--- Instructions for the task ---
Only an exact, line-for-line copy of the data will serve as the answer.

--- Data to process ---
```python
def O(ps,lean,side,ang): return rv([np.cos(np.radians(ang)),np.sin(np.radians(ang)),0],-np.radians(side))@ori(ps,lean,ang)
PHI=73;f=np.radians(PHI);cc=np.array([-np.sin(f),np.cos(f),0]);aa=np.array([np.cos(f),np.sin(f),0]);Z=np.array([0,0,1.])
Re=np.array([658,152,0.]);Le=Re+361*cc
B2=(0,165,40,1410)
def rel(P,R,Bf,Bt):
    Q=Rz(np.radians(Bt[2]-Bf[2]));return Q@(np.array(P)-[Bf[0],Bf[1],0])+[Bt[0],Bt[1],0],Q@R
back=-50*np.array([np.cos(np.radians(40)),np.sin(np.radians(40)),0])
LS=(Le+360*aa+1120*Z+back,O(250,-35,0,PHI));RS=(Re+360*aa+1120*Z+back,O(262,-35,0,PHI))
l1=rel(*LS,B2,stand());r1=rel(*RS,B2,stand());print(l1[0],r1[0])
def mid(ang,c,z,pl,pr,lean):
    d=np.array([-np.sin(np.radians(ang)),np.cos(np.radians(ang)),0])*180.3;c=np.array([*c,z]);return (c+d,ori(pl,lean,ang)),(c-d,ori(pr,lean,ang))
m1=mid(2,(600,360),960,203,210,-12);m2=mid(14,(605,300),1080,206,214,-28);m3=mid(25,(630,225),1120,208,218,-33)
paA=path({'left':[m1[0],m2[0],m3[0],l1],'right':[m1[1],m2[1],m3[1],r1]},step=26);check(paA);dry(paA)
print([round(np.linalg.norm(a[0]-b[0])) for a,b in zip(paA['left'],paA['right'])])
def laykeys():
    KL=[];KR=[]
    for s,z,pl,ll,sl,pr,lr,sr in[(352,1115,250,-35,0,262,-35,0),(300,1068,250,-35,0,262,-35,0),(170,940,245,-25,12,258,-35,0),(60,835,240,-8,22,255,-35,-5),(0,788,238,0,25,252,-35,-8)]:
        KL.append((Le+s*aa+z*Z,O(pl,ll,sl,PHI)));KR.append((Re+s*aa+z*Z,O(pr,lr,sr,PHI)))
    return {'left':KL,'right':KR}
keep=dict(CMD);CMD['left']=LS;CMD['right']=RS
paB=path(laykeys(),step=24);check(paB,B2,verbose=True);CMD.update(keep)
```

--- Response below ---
```python
def O(ps,lean,side,ang): return rv([np.cos(np.radians(ang)),np.sin(np.radians(ang)),0],-np.radians(side))@ori(ps,lean,ang)
PHI=73;f=np.radians(PHI);cc=np.array([-np.sin(f),np.cos(f),0]);aa=np.array([np.cos(f),np.sin(f),0]);Z=np.array([0,0,1.])
Re=np.array([658,152,0.]);Le=Re+361*cc
B2=(0,165,40,1410)
def rel(P,R,Bf,Bt):
    Q=Rz(np.radians(Bt[2]-Bf[2]));return Q@(np.array(P)-[Bf[0],Bf[1],0])+[Bt[0],Bt[1],0],Q@R
back=-50*np.array([np.cos(np.radians(40)),np.sin(np.radians(40)),0])
LS=(Le+360*aa+1120*Z+back,O(250,-35,0,PHI));RS=(Re+360*aa+1120*Z+back,O(262,-35,0,PHI))
l1=rel(*LS,B2,stand());r1=rel(*RS,B2,stand());print(l1[0],r1[0])
def mid(ang,c,z,pl,pr,lean):
    d=np.array([-np.sin(np.radians(ang)),np.cos(np.radians(ang)),0])*180.3;c=np.array([*c,z]);return (c+d,ori(pl,lean,ang)),(c-d,ori(pr,lean,ang))
m1=mid(2,(600,360),960,203,210,-12);m2=mid(14,(605,300),1080,206,214,-28);m3=mid(25,(630,225),1120,208,218,-33)
paA=path({'left':[m1[0],m2[0],m3[0],l1],'right':[m1[1],m2[1],m3[1],r1]},step=26);check(paA);dry(paA)
print([round(np.linalg.norm(a[0]-b[0])) for a,b in zip(paA['left'],paA['right'])])
def laykeys():
    KL=[];KR=[]
    for s,z,pl,ll,sl,pr,lr,sr in[(352,1115,250,-35,0,262,-35,0),(300,1068,250,-35,0,262,-35,0),(170,940,245,-25,12,258,-35,0),(60,835,240,-8,22,255,-35,-5),(0,788,238,0,25,252,-35,-8)]:
        KL.append((Le+s*aa+z*Z,O(pl,ll,sl,PHI)));KR.append((Re+s*aa+z*Z,O(pr,lr,sr,PHI)))
    return {'left':KL,'right':KR}
keep=dict(CMD);CMD['left']=LS;CMD['right']=RS
paB=path(laykeys(),step=24);check(paB,B2,verbose=True);CMD.update(keep)
```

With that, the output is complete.